Personal information
- Born: 23 May 1961 (age 65)
- Coaching career: 2000–present

Career history

Coaching
- 2000–2013: Lakeside Lightning
- 2009–2014: Perth Wildcats (assistant)
- 2015–2020: Perth Lynx
- 2026–: Cockburn Cougars (assistant)

Career highlights
- 2× NBL champion (2010, 2014); 4× SBL champion (2005, 2006, 2009, 2013); 2× WNBL Coach of the Year (2016, 2018); 5× SBL Coach of the Year (2007, 2009–2011, 2013);

= Andy Stewart (basketball) =

Australian basketball coach

Andy Stewart (born 23 May 1961) is an Australian basketball coach.

==Early life==
Growing up with his father in the Air Force, Stewart played multiple sports in a number of different locations. He first started playing basketball in Malaysia.
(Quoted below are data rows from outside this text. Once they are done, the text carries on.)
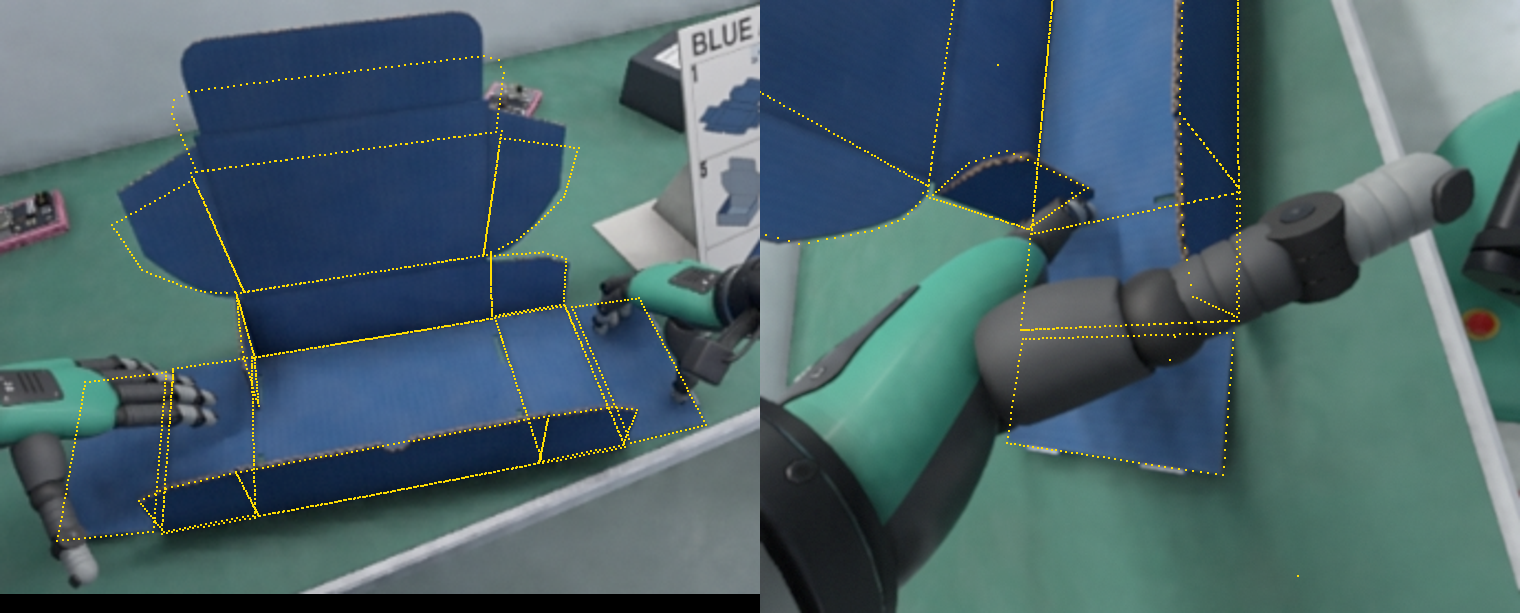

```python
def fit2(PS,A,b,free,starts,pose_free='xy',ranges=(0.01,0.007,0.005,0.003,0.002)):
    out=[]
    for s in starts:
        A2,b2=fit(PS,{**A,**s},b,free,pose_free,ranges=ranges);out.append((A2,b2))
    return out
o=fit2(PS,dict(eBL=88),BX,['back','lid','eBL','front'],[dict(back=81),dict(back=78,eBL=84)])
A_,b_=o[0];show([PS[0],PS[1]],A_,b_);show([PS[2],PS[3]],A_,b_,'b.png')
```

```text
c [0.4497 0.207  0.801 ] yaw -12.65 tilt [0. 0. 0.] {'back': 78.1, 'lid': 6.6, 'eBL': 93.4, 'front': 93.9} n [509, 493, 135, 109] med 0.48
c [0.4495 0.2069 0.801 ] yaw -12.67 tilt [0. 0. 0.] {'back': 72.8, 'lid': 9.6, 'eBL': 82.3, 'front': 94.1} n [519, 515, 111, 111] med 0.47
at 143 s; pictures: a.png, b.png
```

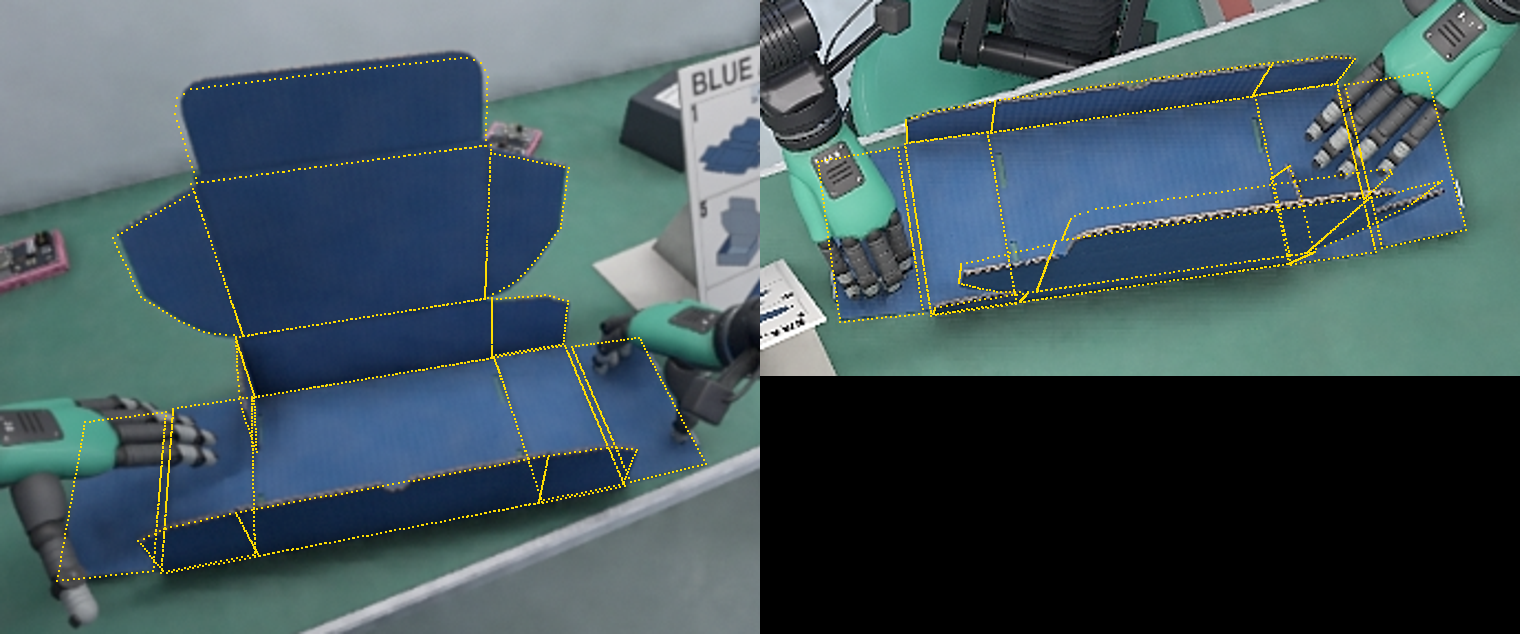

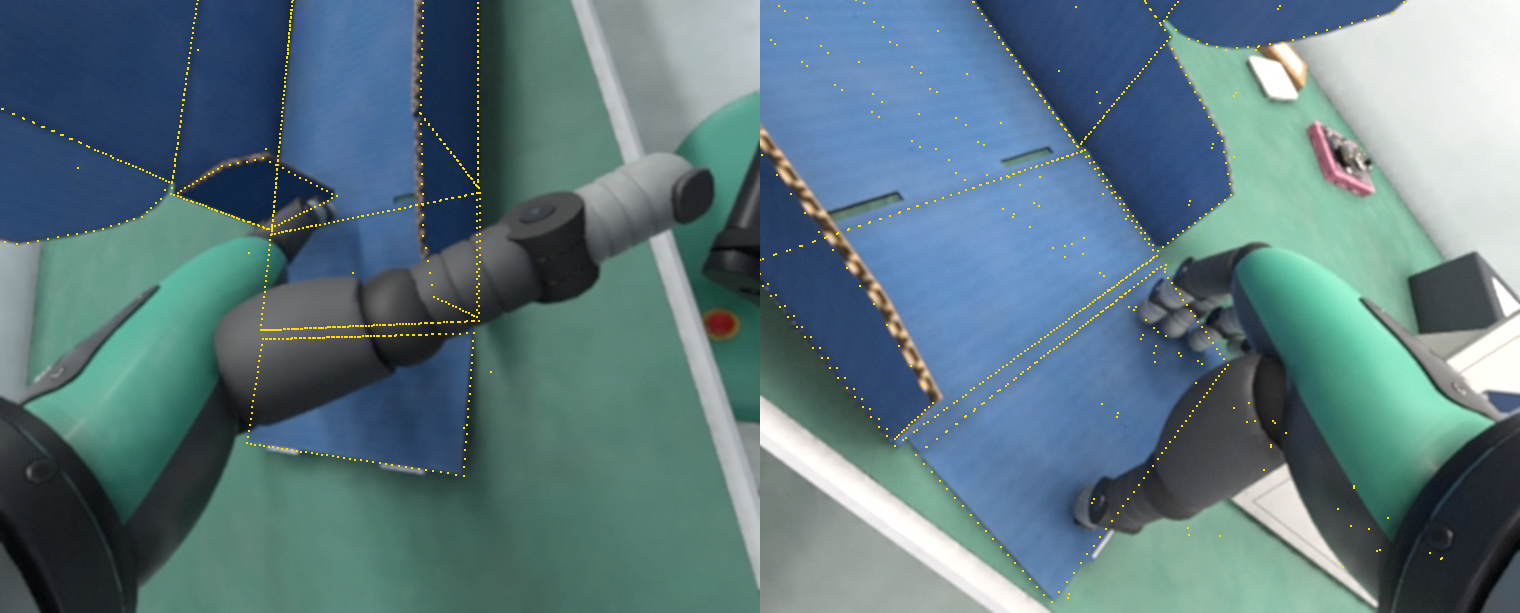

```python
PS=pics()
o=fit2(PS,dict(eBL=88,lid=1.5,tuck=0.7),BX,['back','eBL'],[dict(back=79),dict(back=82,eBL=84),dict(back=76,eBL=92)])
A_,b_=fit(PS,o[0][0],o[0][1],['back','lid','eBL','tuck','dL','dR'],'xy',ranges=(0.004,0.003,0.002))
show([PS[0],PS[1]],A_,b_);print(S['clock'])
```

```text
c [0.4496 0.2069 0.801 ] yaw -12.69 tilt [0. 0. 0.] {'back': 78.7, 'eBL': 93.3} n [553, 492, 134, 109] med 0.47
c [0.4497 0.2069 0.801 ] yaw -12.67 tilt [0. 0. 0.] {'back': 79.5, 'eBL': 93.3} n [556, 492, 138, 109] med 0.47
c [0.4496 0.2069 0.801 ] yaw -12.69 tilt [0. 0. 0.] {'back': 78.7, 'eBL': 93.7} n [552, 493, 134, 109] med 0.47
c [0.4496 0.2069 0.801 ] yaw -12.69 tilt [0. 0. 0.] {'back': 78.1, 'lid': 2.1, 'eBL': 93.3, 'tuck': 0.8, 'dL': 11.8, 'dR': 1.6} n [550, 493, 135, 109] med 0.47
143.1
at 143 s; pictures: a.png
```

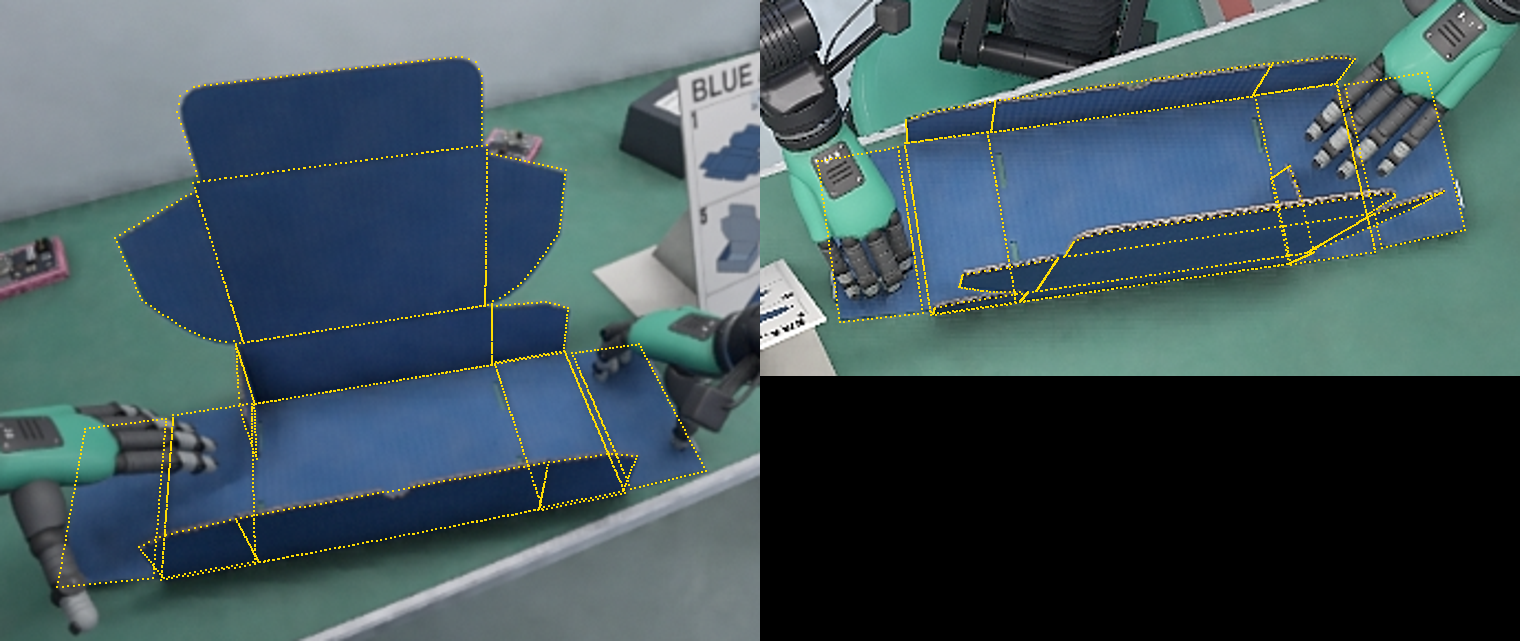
In the mid 1990s, Stewart began working as a coach with the Lakeside Lightning and Athletes in Action Australia.

==Coaching career==
===Lakeside Lightning===
In 2000, Stewart became the inaugural head coach of the Lakeside Lightning in the State Basketball League (SBL), guiding them to a grand final berth in their first season. In 2005, he guided the Lightning to their first SBL title, later guiding them to three more championships in 2006, 2009 and 2013. He also earned recognition as the league's Coach of the Year five times between 2007 and 2013. He coached over 400 games for the Lightning. He was subsequently named the Assistant Coach of the 25 Year MSBL All-Star Team.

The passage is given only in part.